Women Aren’t The Only Ones With Periods, Here’s Why Tampon Taxes Are An Everyone Issue
In most states across the country, people with periods are charged a sales tax when they purchase menstruation products, but a new campaign aims at dismantling the lawful discriminatory practice.
On Tuesday, founders of LOLA, a natural hygiene brand, and of Period Equity, a law and policy organization fighting for menstrual equity, joined forces to launch Tax Free. Period., a national campaign calling for the end of the tampon tax. The name alludes to the tax states put on menstrual products throughout the country.
“Despite the fact that menstrual products are basic necessities for half the population, 35 states in the U.S. still institute a discriminatory tax on these products. Through LOLA’s partnership with Period Equity to launch Tax Free. Period., we are mobilizing legal action to end this unjust tax, taking crucial steps in the fight to achieve menstrual equity and continuing to work towards lifting the detrimental stigma against women’s health that still exists in this country,” the co-founder of LOLA Jordana Kier told Teen Vogue. “Our goal is to make the tampon tax a non-negotiable by making legal arguments that challenge its constitutionality.”
According to Fortune, 70 percent of US states charge a sales tax on these necessary products, which means that just 15 states don’t currently demand the extra sum. Of them, five have no sales tax at all — as in Alaska, Delaware, Montana, New Hampshire and Oregon — five have marked them as tax-exempt items — like in Maryland, Massachusetts, Minnesota, New Jersey and Pennsylvania — and five have removed their tampon taxes after advocacy against it — as in New York, Illinois, Florida, Connecticut and Nevada. Additionally, cities like Chicago, Denver, and Washington, D.C., also don’t tax menstrual products.
States have the liberty of making their own rules on what gets taxed, and many categorize menstrual products as a luxury item, meaning it’s not exempt in the way other necessities like food and prescriptions might be.
Several countries have already stopped taxing menstrual products because of its unjust economic burden on women. Kenya was the first to put an end to the practice in 2004, with Canada, Malaysia, India and Australia later following suit. In 2016, even President Barack Obama called on states to stop taxing menstrual products.
As a result of the tampon tax, people with periods spend an estimated $150 million a year on these imperative items, and the campaign wants the country to recognize that this is not only unfair but also outmoded.
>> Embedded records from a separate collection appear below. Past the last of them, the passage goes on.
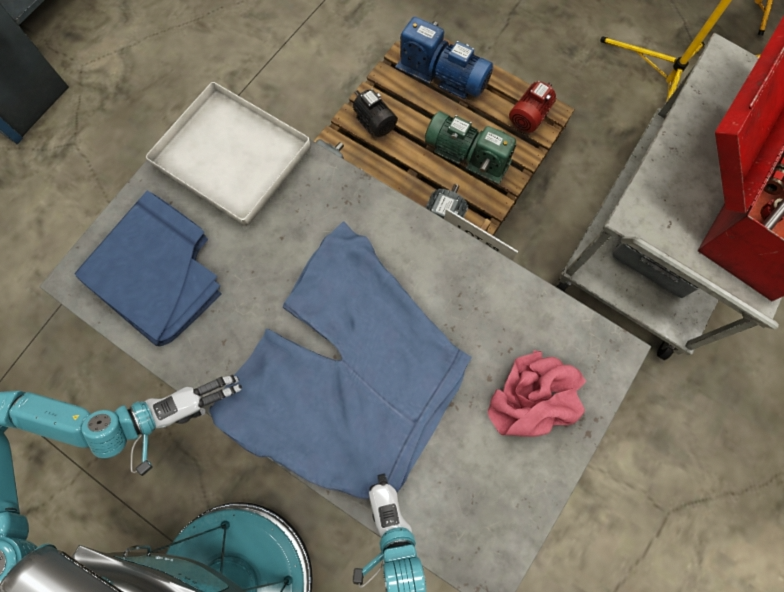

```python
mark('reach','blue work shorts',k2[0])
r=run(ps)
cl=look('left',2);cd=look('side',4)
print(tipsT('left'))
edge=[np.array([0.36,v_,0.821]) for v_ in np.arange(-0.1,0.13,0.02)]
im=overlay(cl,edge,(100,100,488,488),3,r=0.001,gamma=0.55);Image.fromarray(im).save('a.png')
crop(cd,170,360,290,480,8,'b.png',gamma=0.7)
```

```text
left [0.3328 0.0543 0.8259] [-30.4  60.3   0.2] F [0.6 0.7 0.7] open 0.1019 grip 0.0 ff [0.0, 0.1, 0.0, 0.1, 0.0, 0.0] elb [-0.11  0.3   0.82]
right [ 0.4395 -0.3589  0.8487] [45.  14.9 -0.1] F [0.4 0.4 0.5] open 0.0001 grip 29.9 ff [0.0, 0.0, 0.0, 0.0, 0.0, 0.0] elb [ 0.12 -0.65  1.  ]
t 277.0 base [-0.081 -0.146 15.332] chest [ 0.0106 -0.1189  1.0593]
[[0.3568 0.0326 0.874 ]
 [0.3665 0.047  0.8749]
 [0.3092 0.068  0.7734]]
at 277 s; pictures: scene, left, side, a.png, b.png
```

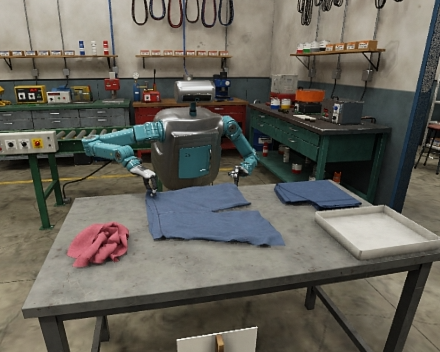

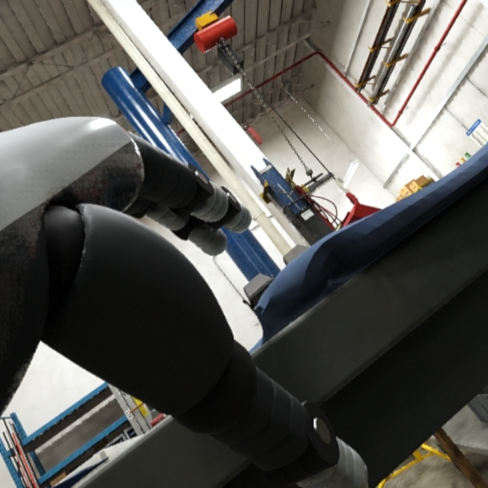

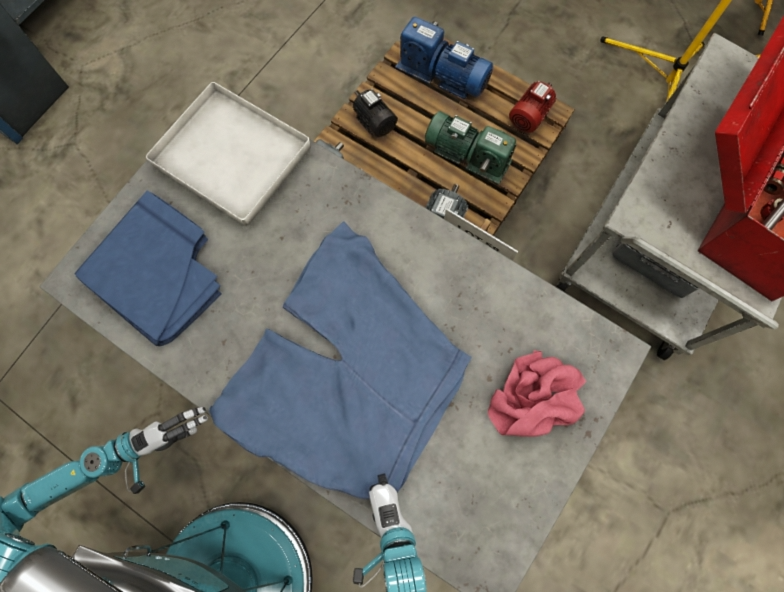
“Challenging the tampon tax in the U.S. is about much more than lifting a simple financial burden. It is a way to call out laws that are archaic, unfair, and discriminatory,” the co-founder of Period Equity Jennifer Weiss-Wolf told Teen Vogue. “It helps us move toward a better model of economic parity and gender equity. And we believe it is a gateway for getting people to talk and think about the wider implications of menstruation — social, economic, and otherwise. It’s an issue that has already garnered support from both sides of the aisle and from people across the United States. And a chance to win real change for menstrual equity.”
Through Tax Free. Period., organizers will create an educational campaign, a hackathon and a legal action that aims to change the way the public and legislators think about the tampon tax. To help their mission, they’ve also brought on celebrity supporters like Serena Williams and Karlie Kloss.
“A tax on periods is wrong. Telling half of the population that their needs aren’t important is wrong,” Williams told the news outlet. “I’m proud to support LOLA and Period Equity, who have teamed up to launch Tax Free. Period. to help right these wrongs and finally end these unfair policies once and for all in the U.S.”